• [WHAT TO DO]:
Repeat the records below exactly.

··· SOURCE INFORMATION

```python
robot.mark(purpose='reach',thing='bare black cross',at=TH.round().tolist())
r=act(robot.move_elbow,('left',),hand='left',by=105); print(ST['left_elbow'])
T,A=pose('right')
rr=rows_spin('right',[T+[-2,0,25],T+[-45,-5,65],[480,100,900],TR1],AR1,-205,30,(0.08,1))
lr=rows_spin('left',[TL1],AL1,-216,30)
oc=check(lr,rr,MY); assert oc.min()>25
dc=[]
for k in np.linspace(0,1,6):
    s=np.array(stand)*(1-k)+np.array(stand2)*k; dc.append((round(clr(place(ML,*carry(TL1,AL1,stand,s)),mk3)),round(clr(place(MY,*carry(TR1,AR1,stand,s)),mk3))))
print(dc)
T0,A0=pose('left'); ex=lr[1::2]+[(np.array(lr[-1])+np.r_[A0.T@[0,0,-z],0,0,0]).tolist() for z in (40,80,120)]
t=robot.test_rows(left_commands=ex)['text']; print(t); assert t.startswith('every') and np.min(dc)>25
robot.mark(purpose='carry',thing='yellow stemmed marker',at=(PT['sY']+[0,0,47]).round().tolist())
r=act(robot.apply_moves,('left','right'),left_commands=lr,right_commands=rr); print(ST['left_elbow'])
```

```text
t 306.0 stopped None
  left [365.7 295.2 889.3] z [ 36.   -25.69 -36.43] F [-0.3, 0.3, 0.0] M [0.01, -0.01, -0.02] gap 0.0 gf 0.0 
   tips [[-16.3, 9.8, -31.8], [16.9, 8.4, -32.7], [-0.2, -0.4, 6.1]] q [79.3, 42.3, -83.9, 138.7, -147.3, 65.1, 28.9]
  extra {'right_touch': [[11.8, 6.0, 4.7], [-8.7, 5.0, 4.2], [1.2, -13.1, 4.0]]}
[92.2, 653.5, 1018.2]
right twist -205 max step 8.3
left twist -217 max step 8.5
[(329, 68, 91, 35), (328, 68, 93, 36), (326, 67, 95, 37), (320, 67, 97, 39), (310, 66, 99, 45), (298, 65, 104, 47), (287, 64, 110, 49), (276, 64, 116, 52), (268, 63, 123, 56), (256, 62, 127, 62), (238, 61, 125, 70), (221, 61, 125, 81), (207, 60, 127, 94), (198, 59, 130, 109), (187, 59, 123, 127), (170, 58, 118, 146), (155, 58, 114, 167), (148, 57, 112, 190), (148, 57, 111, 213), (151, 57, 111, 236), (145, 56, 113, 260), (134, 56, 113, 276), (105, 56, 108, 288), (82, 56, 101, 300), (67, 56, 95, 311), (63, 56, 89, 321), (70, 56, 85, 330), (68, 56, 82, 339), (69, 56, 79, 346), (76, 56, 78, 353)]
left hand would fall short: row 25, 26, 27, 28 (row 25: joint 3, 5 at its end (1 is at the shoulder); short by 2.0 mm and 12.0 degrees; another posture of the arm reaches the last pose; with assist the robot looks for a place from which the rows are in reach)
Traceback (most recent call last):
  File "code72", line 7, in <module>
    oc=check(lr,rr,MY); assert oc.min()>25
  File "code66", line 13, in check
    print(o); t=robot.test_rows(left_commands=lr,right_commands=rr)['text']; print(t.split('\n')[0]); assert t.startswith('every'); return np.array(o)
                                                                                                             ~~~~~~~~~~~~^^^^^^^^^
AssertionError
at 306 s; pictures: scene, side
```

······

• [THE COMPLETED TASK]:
```python
robot.mark(purpose='reach',thing='bare black cross',at=TH.round().tolist())
r=act(robot.move_elbow,('left',),hand='left',by=105); print(ST['left_elbow'])
T,A=pose('right')
rr=rows_spin('right',[T+[-2,0,25],T+[-45,-5,65],[480,100,900],TR1],AR1,-205,30,(0.08,1))
lr=rows_spin('left',[TL1],AL1,-216,30)
oc=check(lr,rr,MY); assert oc.min()>25
dc=[]
for k in np.linspace(0,1,6):
    s=np.array(stand)*(1-k)+np.array(stand2)*k; dc.append((round(clr(place(ML,*carry(TL1,AL1,stand,s)),mk3)),round(clr(place(MY,*carry(TR1,AR1,stand,s)),mk3))))
print(dc)
T0,A0=pose('left'); ex=lr[1::2]+[(np.array(lr[-1])+np.r_[A0.T@[0,0,-z],0,0,0]).tolist() for z in (40,80,120)]
t=robot.test_rows(left_commands=ex)['text']; print(t); assert t.startswith('every') and np.min(dc)>25
robot.mark(purpose='carry',thing='yellow stemmed marker',at=(PT['sY']+[0,0,47]).round().tolist())
r=act(robot.apply_moves,('left','right'),left_commands=lr,right_commands=rr); print(ST['left_elbow'])
```

```text
t 306.0 stopped None
  left [365.7 295.2 889.3] z [ 36.   -25.69 -36.43] F [-0.3, 0.3, 0.0] M [0.01, -0.01, -0.02] gap 0.0 gf 0.0 
   tips [[-16.3, 9.8, -31.8], [16.9, 8.4, -32.7], [-0.2, -0.4, 6.1]] q [79.3, 42.3, -83.9, 138.7, -147.3, 65.1, 28.9]
  extra {'right_touch': [[11.8, 6.0, 4.7], [-8.7, 5.0, 4.2], [1.2, -13.1, 4.0]]}
[92.2, 653.5, 1018.2]
right twist -205 max step 8.3
left twist -217 max step 8.5
[(329, 68, 91, 35), (328, 68, 93, 36), (326, 67, 95, 37), (320, 67, 97, 39), (310, 66, 99, 45), (298, 65, 104, 47), (287, 64, 110, 49), (276, 64, 116, 52), (268, 63, 123, 56), (256, 62, 127, 62), (238, 61, 125, 70), (221, 61, 125, 81), (207, 60, 127, 94), (198, 59, 130, 109), (187, 59, 123, 127), (170, 58, 118, 146), (155, 58, 114, 167), (148, 57, 112, 190), (148, 57, 111, 213), (151, 57, 111, 236), (145, 56, 113, 260), (134, 56, 113, 276), (105, 56, 108, 288), (82, 56, 101, 300), (67, 56, 95, 311), (63, 56, 89, 321), (70, 56, 85, 330), (68, 56, 82, 339), (69, 56, 79, 346), (76, 56, 78, 353)]
left hand would fall short: row 25, 26, 27, 28 (row 25: joint 3, 5 at its end (1 is at the shoulder); short by 2.0 mm and 12.0 degrees; another posture of the arm reaches the last pose; with assist the robot looks for a place from which the rows are in reach)
Traceback (most recent call last):
  File "code72", line 7, in <module>
    oc=check(lr,rr,MY); assert oc.min()>25
  File "code66", line 13, in check
    print(o); t=robot.test_rows(left_commands=lr,right_commands=rr)['text']; print(t.split('\n')[0]); assert t.startswith('every'); return np.array(o)
                                                                                                             ~~~~~~~~~~~~^^^^^^^^^
AssertionError
at 306 s; pictures: scene, side
```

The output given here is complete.